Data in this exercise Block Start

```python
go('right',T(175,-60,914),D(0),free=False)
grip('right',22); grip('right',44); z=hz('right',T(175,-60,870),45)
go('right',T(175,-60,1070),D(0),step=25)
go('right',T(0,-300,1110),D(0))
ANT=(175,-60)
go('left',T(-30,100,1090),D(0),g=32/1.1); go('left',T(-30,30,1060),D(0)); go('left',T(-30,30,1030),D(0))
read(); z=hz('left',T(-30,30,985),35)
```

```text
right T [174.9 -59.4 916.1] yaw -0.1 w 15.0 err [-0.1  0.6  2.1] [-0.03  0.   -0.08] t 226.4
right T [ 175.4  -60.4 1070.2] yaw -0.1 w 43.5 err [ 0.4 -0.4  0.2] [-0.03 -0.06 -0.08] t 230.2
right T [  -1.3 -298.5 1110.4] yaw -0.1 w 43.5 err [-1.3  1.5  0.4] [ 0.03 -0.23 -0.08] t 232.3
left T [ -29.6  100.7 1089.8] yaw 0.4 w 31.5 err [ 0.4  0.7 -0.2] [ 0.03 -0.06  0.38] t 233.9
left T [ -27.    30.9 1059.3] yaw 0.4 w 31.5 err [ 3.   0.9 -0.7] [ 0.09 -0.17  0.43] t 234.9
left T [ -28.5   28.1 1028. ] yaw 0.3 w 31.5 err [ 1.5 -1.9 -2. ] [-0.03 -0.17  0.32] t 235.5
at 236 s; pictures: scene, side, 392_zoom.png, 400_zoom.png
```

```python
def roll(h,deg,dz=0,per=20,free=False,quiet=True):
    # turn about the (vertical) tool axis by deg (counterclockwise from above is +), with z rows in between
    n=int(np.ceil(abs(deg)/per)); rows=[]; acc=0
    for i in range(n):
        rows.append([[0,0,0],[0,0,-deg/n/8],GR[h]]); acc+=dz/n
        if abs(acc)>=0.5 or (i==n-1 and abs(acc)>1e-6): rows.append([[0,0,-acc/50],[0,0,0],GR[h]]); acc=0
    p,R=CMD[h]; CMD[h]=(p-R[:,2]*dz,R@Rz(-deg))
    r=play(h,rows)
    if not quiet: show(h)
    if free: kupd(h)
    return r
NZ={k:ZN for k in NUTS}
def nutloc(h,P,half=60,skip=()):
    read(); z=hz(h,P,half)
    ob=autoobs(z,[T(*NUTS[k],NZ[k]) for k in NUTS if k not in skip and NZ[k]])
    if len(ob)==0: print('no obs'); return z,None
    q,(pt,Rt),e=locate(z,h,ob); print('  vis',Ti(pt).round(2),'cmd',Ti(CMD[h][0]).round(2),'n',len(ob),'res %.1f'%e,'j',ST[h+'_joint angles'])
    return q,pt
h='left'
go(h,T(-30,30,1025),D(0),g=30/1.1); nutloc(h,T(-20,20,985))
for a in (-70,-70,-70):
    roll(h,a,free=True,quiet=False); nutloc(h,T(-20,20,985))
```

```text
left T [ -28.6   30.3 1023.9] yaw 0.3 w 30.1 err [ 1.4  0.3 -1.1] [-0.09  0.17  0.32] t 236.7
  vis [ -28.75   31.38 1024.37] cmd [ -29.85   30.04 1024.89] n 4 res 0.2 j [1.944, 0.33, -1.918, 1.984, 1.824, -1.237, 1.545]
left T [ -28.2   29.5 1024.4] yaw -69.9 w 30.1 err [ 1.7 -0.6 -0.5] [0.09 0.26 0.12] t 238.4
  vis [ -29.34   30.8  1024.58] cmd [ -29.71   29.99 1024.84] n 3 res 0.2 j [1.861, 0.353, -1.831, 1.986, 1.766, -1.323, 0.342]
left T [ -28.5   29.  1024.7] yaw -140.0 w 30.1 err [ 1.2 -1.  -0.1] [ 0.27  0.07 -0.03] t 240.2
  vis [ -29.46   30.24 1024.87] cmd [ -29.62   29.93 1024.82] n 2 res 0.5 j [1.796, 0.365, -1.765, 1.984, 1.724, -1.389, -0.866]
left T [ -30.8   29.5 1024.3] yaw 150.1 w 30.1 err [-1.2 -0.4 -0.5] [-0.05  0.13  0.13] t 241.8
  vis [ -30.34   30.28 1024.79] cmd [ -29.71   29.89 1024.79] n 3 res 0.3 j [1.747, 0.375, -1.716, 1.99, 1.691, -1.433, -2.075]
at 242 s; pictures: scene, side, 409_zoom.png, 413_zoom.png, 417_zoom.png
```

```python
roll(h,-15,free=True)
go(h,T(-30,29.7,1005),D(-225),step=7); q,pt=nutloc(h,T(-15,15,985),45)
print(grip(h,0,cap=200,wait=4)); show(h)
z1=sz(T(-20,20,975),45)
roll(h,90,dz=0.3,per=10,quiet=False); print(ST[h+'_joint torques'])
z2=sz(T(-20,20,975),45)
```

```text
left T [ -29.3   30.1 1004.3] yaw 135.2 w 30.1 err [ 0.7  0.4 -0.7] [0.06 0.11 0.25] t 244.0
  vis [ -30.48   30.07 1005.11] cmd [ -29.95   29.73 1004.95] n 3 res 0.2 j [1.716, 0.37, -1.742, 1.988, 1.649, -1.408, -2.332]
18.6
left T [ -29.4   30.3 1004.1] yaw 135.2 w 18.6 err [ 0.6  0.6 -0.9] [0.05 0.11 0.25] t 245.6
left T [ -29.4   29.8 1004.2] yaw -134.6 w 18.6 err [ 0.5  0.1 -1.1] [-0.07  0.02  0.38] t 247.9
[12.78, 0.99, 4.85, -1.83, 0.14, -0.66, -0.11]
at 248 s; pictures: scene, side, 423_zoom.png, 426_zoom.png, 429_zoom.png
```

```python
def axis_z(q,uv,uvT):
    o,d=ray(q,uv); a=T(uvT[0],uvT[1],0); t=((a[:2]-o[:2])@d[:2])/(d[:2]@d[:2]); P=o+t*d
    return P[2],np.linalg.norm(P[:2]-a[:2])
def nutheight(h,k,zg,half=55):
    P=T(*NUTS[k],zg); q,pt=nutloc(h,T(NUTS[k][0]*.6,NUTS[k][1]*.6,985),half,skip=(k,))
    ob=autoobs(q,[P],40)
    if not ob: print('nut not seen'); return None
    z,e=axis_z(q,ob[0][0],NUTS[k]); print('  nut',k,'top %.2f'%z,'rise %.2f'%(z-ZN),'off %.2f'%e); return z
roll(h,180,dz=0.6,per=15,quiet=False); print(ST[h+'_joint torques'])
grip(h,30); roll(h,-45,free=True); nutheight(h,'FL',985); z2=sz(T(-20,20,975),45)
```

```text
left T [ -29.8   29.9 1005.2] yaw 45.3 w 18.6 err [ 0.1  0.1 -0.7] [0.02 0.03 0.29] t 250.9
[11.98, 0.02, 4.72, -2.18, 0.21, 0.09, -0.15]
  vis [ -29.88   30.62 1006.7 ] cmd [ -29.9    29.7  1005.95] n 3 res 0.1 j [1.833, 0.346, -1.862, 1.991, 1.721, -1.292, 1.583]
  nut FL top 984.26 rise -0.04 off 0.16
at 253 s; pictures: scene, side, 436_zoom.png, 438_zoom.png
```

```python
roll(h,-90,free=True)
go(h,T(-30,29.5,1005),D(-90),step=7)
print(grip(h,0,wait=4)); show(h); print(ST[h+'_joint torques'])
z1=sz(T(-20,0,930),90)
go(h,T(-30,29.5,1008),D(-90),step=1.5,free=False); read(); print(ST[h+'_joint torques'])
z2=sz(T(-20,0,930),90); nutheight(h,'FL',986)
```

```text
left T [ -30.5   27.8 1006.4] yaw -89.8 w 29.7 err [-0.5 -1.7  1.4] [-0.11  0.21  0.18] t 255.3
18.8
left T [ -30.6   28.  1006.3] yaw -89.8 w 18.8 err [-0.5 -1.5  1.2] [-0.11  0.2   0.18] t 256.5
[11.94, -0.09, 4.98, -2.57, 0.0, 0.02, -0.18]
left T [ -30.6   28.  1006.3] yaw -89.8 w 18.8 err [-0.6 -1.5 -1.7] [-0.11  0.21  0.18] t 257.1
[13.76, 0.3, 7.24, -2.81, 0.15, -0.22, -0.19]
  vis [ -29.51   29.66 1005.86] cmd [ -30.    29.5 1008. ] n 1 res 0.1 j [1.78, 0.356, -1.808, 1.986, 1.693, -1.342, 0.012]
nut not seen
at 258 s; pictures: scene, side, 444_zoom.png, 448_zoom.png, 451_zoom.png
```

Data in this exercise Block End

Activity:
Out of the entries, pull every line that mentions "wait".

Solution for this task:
print(grip(h,0,cap=200,wait=4)); show(h)
print(grip(h,0,wait=4)); show(h); print(ST[h+'_joint torques'])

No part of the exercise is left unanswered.